S'agissant d'un pamphlet, le livre n'amène pas de "preuves" mais se fonde sur une solide expérience de recherche de l'auteur lui-même. Et pour lui, en tant que chercheur, le coût du système actuel d'évaluation est excessif comme le pensent de nombreux autres chercheurs.  Mais pour l'instant rares sont ceux qui s'aventurent dans cette analyse; car les chercheurs pour l'essentiel se contentent de réagir de manière pavlovienne aux injonctions bureaucratiques   . Et se bornent à accepter comme inéluctable le mode actuel de fonctionnement de la recherche.
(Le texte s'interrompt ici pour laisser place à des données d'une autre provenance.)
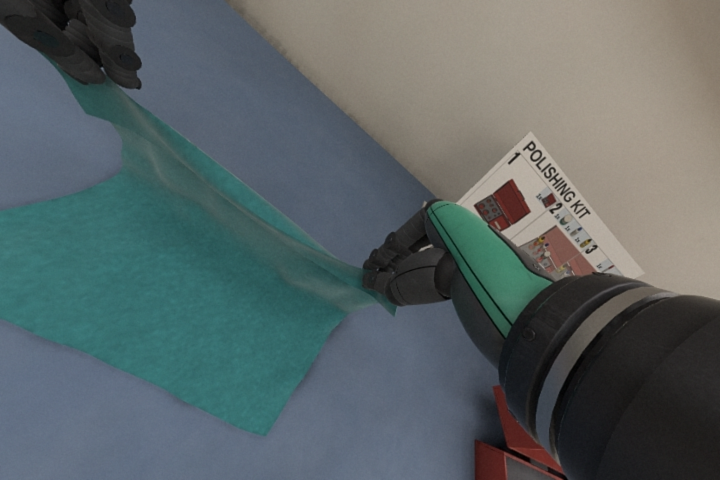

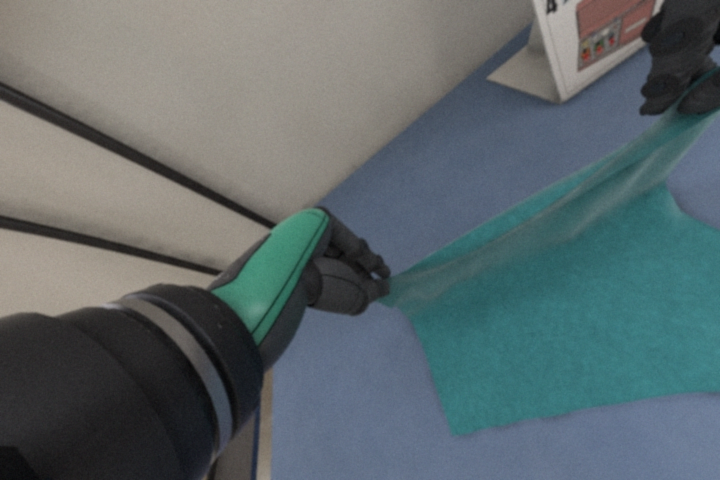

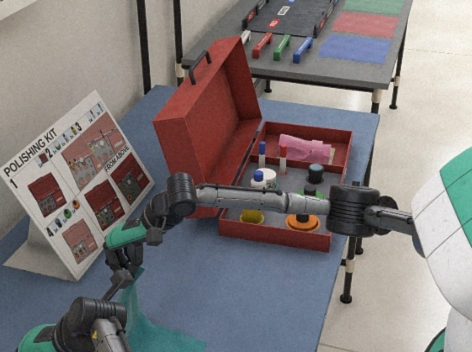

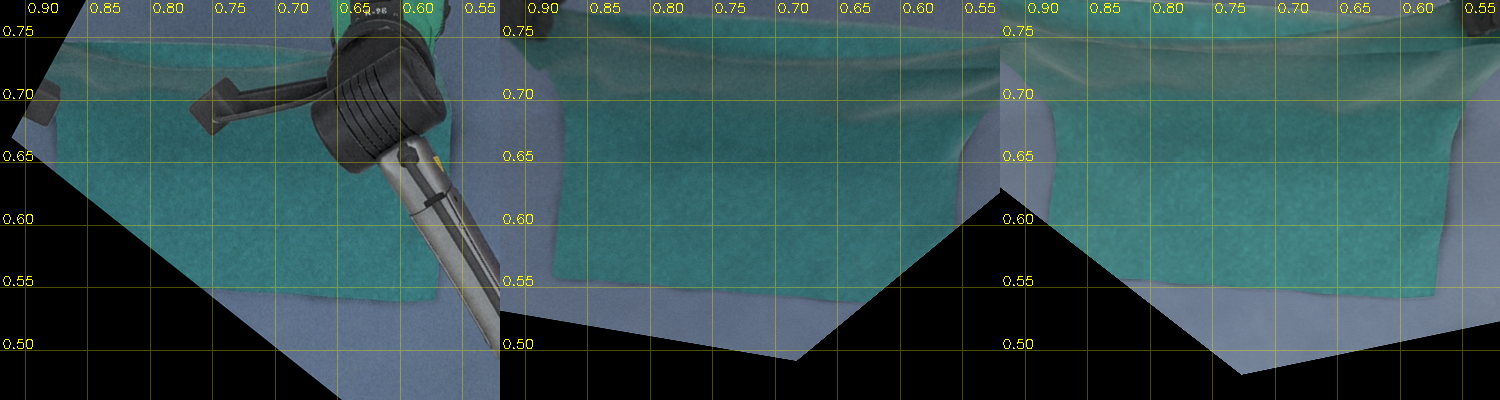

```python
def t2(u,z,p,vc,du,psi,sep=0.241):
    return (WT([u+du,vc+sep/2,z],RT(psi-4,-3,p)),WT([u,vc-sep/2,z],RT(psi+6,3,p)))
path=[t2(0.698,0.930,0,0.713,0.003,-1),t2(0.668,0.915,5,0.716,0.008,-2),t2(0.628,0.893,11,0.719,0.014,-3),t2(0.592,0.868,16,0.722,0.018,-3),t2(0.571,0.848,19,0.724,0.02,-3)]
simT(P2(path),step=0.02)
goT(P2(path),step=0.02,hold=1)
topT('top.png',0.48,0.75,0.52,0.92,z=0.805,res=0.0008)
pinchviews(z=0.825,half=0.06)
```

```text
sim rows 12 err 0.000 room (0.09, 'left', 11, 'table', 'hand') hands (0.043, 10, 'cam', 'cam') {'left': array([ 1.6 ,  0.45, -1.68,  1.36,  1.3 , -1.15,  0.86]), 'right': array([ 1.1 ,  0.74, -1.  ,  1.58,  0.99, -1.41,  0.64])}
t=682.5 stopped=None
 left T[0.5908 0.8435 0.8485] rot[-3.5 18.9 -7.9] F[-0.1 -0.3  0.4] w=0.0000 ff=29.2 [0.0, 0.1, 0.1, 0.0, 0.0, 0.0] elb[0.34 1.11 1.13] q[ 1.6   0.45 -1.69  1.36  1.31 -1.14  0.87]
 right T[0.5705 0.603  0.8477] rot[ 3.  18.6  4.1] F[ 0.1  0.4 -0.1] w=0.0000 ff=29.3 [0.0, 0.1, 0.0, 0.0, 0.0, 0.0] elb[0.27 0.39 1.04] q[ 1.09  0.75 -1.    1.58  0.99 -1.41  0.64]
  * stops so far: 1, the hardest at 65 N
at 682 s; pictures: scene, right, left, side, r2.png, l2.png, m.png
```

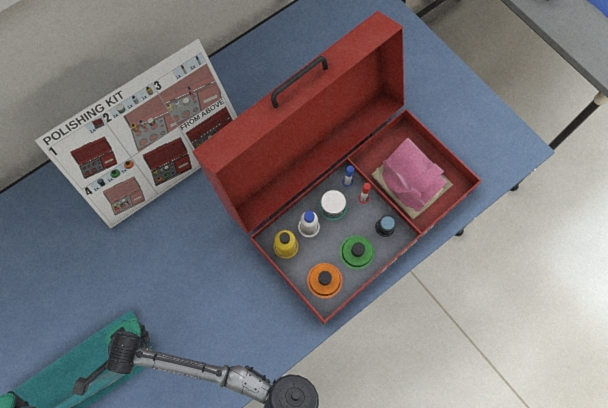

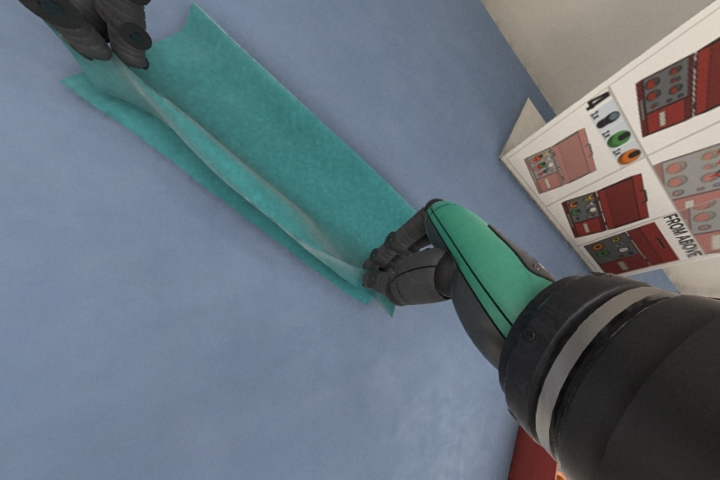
Comme le dit L.Ségalat : "Il y a certes des dérives mais, après tout, le système ne marche pas si mal. Les Etats-Unis fonctionnent ainsi et dominent la science mondiale. Ce sont les arguments qu'on entendait mot pour mot à propos de la finance mondiale avant que l'édifice ne s'écroule."  

On trouvera dans ces quelques 100 pages la quasi totalité des arguments pour ou contre l'organisation actuelle de la recherche. Mais la véritable contribution de cet ouvrage risque de passer inaperçue. L’auteur suggère deux principales pistes pour améliorer ce système : instaurer un système de qualité basé sur le produit et non sur sa diffusion; promouvoir de manière préférentielle les associations entre compétences similaires. Il faudrait sans doute ajouter la faiblesse de l'interaction entre les usagers de la recherche, ou plus exactement, l'absence d'intervention des non-scientifiques au sein du saint des saints: la définition des orientations de recherche et la mise en place de la programmation de la recherche (cela se pratique à une échelle limitée dans certains domaines comme la recherche sur les myopathies, un domaine dans lequel est engagé l’équipe de Laurent Ségalat).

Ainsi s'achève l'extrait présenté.